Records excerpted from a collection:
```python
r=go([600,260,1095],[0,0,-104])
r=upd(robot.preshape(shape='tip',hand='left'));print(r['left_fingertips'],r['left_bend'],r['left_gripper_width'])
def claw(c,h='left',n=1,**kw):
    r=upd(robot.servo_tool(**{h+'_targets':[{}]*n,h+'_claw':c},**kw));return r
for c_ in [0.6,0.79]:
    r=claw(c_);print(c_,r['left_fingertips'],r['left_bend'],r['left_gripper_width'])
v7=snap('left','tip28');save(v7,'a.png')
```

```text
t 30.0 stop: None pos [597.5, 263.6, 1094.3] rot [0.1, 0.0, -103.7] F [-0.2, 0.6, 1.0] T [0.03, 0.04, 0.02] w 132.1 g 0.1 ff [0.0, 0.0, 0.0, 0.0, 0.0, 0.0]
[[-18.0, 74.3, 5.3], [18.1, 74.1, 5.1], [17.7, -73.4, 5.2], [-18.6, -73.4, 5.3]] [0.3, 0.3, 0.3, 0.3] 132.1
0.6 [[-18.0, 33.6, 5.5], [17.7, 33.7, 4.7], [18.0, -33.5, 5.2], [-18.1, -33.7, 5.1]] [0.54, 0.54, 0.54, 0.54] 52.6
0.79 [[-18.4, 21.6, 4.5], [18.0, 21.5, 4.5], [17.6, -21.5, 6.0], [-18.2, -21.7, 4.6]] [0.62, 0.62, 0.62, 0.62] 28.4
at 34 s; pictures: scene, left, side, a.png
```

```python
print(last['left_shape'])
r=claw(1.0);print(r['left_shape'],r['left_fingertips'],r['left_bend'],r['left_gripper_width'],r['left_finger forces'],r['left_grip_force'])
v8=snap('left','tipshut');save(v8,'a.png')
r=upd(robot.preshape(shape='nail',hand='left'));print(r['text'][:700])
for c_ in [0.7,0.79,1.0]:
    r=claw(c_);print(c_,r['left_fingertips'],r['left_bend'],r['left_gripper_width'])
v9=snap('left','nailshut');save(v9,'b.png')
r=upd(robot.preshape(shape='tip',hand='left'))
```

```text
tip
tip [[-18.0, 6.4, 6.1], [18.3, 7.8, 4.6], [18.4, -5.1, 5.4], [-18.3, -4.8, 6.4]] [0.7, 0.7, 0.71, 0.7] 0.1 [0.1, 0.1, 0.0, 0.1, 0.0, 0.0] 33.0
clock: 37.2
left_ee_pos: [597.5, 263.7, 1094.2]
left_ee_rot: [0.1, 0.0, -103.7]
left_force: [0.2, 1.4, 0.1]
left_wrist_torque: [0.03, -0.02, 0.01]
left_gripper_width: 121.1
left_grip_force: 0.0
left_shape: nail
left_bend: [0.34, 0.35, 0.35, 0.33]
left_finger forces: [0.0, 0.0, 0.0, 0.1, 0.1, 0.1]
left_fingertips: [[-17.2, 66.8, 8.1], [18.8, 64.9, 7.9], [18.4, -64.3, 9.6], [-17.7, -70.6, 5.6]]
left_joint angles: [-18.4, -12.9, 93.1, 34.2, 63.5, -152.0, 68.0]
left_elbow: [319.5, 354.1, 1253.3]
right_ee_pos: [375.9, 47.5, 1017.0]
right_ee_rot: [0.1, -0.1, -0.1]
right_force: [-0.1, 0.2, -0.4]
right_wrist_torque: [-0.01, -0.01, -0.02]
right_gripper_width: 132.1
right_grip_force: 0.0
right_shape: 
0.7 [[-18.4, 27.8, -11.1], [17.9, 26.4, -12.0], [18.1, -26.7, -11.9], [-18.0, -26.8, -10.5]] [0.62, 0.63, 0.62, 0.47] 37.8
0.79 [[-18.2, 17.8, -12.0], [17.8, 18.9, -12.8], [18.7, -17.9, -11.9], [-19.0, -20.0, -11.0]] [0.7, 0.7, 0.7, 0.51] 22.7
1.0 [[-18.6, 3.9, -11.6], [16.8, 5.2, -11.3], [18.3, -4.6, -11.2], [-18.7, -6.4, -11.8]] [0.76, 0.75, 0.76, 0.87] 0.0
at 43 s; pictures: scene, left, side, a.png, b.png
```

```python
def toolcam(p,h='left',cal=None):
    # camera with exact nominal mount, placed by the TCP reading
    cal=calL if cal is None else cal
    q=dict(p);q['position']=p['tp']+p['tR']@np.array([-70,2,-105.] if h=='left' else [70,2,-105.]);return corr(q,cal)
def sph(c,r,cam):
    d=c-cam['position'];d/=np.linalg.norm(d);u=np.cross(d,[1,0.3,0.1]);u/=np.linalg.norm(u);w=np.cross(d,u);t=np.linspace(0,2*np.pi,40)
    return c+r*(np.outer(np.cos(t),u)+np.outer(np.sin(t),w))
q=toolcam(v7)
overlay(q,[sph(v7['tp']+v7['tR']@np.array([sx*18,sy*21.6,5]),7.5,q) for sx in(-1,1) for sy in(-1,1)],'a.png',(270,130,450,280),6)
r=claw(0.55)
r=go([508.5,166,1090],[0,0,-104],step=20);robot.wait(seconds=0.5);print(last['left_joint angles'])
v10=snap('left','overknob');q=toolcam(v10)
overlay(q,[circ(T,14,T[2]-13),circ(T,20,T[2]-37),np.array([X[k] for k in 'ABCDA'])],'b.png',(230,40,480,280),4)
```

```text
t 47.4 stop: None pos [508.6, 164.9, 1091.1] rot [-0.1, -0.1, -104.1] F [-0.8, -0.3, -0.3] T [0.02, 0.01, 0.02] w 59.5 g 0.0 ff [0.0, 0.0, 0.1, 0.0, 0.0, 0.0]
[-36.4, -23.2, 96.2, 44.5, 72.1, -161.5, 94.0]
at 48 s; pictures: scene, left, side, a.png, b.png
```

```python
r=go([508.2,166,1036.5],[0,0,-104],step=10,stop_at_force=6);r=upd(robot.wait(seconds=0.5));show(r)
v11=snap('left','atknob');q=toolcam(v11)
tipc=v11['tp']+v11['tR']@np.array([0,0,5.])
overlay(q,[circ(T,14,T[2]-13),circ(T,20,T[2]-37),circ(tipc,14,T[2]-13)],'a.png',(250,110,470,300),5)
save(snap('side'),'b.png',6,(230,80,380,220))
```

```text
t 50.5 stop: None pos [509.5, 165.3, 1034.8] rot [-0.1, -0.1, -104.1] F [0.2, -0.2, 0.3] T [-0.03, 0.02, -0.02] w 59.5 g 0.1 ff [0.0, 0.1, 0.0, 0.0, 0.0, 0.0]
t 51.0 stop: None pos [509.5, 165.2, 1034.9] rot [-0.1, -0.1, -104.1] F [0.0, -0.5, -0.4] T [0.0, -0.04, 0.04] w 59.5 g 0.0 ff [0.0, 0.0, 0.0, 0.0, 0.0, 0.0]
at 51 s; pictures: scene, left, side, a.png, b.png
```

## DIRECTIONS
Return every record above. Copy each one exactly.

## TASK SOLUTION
```python
r=go([600,260,1095],[0,0,-104])
r=upd(robot.preshape(shape='tip',hand='left'));print(r['left_fingertips'],r['left_bend'],r['left_gripper_width'])
def claw(c,h='left',n=1,**kw):
    r=upd(robot.servo_tool(**{h+'_targets':[{}]*n,h+'_claw':c},**kw));return r
for c_ in [0.6,0.79]:
    r=claw(c_);print(c_,r['left_fingertips'],r['left_bend'],r['left_gripper_width'])
v7=snap('left','tip28');save(v7,'a.png')
```

```text
t 30.0 stop: None pos [597.5, 263.6, 1094.3] rot [0.1, 0.0, -103.7] F [-0.2, 0.6, 1.0] T [0.03, 0.04, 0.02] w 132.1 g 0.1 ff [0.0, 0.0, 0.0, 0.0, 0.0, 0.0]
[[-18.0, 74.3, 5.3], [18.1, 74.1, 5.1], [17.7, -73.4, 5.2], [-18.6, -73.4, 5.3]] [0.3, 0.3, 0.3, 0.3] 132.1
0.6 [[-18.0, 33.6, 5.5], [17.7, 33.7, 4.7], [18.0, -33.5, 5.2], [-18.1, -33.7, 5.1]] [0.54, 0.54, 0.54, 0.54] 52.6
0.79 [[-18.4, 21.6, 4.5], [18.0, 21.5, 4.5], [17.6, -21.5, 6.0], [-18.2, -21.7, 4.6]] [0.62, 0.62, 0.62, 0.62] 28.4
at 34 s; pictures: scene, left, side, a.png
```

```python
print(last['left_shape'])
r=claw(1.0);print(r['left_shape'],r['left_fingertips'],r['left_bend'],r['left_gripper_width'],r['left_finger forces'],r['left_grip_force'])
v8=snap('left','tipshut');save(v8,'a.png')
r=upd(robot.preshape(shape='nail',hand='left'));print(r['text'][:700])
for c_ in [0.7,0.79,1.0]:
    r=claw(c_);print(c_,r['left_fingertips'],r['left_bend'],r['left_gripper_width'])
v9=snap('left','nailshut');save(v9,'b.png')
r=upd(robot.preshape(shape='tip',hand='left'))
```

```text
tip
tip [[-18.0, 6.4, 6.1], [18.3, 7.8, 4.6], [18.4, -5.1, 5.4], [-18.3, -4.8, 6.4]] [0.7, 0.7, 0.71, 0.7] 0.1 [0.1, 0.1, 0.0, 0.1, 0.0, 0.0] 33.0
clock: 37.2
left_ee_pos: [597.5, 263.7, 1094.2]
left_ee_rot: [0.1, 0.0, -103.7]
left_force: [0.2, 1.4, 0.1]
left_wrist_torque: [0.03, -0.02, 0.01]
left_gripper_width: 121.1
left_grip_force: 0.0
left_shape: nail
left_bend: [0.34, 0.35, 0.35, 0.33]
left_finger forces: [0.0, 0.0, 0.0, 0.1, 0.1, 0.1]
left_fingertips: [[-17.2, 66.8, 8.1], [18.8, 64.9, 7.9], [18.4, -64.3, 9.6], [-17.7, -70.6, 5.6]]
left_joint angles: [-18.4, -12.9, 93.1, 34.2, 63.5, -152.0, 68.0]
left_elbow: [319.5, 354.1, 1253.3]
right_ee_pos: [375.9, 47.5, 1017.0]
right_ee_rot: [0.1, -0.1, -0.1]
right_force: [-0.1, 0.2, -0.4]
right_wrist_torque: [-0.01, -0.01, -0.02]
right_gripper_width: 132.1
right_grip_force: 0.0
right_shape: 
0.7 [[-18.4, 27.8, -11.1], [17.9, 26.4, -12.0], [18.1, -26.7, -11.9], [-18.0, -26.8, -10.5]] [0.62, 0.63, 0.62, 0.47] 37.8
0.79 [[-18.2, 17.8, -12.0], [17.8, 18.9, -12.8], [18.7, -17.9, -11.9], [-19.0, -20.0, -11.0]] [0.7, 0.7, 0.7, 0.51] 22.7
1.0 [[-18.6, 3.9, -11.6], [16.8, 5.2, -11.3], [18.3, -4.6, -11.2], [-18.7, -6.4, -11.8]] [0.76, 0.75, 0.76, 0.87] 0.0
at 43 s; pictures: scene, left, side, a.png, b.png
```

```python
def toolcam(p,h='left',cal=None):
    # camera with exact nominal mount, placed by the TCP reading
    cal=calL if cal is None else cal
    q=dict(p);q['position']=p['tp']+p['tR']@np.array([-70,2,-105.] if h=='left' else [70,2,-105.]);return corr(q,cal)
def sph(c,r,cam):
    d=c-cam['position'];d/=np.linalg.norm(d);u=np.cross(d,[1,0.3,0.1]);u/=np.linalg.norm(u);w=np.cross(d,u);t=np.linspace(0,2*np.pi,40)
    return c+r*(np.outer(np.cos(t),u)+np.outer(np.sin(t),w))
q=toolcam(v7)
overlay(q,[sph(v7['tp']+v7['tR']@np.array([sx*18,sy*21.6,5]),7.5,q) for sx in(-1,1) for sy in(-1,1)],'a.png',(270,130,450,280),6)
r=claw(0.55)
r=go([508.5,166,1090],[0,0,-104],step=20);robot.wait(seconds=0.5);print(last['left_joint angles'])
v10=snap('left','overknob');q=toolcam(v10)
overlay(q,[circ(T,14,T[2]-13),circ(T,20,T[2]-37),np.array([X[k] for k in 'ABCDA'])],'b.png',(230,40,480,280),4)
```

```text
t 47.4 stop: None pos [508.6, 164.9, 1091.1] rot [-0.1, -0.1, -104.1] F [-0.8, -0.3, -0.3] T [0.02, 0.01, 0.02] w 59.5 g 0.0 ff [0.0, 0.0, 0.1, 0.0, 0.0, 0.0]
[-36.4, -23.2, 96.2, 44.5, 72.1, -161.5, 94.0]
at 48 s; pictures: scene, left, side, a.png, b.png
```

```python
r=go([508.2,166,1036.5],[0,0,-104],step=10,stop_at_force=6);r=upd(robot.wait(seconds=0.5));show(r)
v11=snap('left','atknob');q=toolcam(v11)
tipc=v11['tp']+v11['tR']@np.array([0,0,5.])
overlay(q,[circ(T,14,T[2]-13),circ(T,20,T[2]-37),circ(tipc,14,T[2]-13)],'a.png',(250,110,470,300),5)
save(snap('side'),'b.png',6,(230,80,380,220))
```

```text
t 50.5 stop: None pos [509.5, 165.3, 1034.8] rot [-0.1, -0.1, -104.1] F [0.2, -0.2, 0.3] T [-0.03, 0.02, -0.02] w 59.5 g 0.1 ff [0.0, 0.1, 0.0, 0.0, 0.0, 0.0]
t 51.0 stop: None pos [509.5, 165.2, 1034.9] rot [-0.1, -0.1, -104.1] F [0.0, -0.5, -0.4] T [0.0, -0.04, 0.04] w 59.5 g 0.0 ff [0.0, 0.0, 0.0, 0.0, 0.0, 0.0]
at 51 s; pictures: scene, left, side, a.png, b.png
```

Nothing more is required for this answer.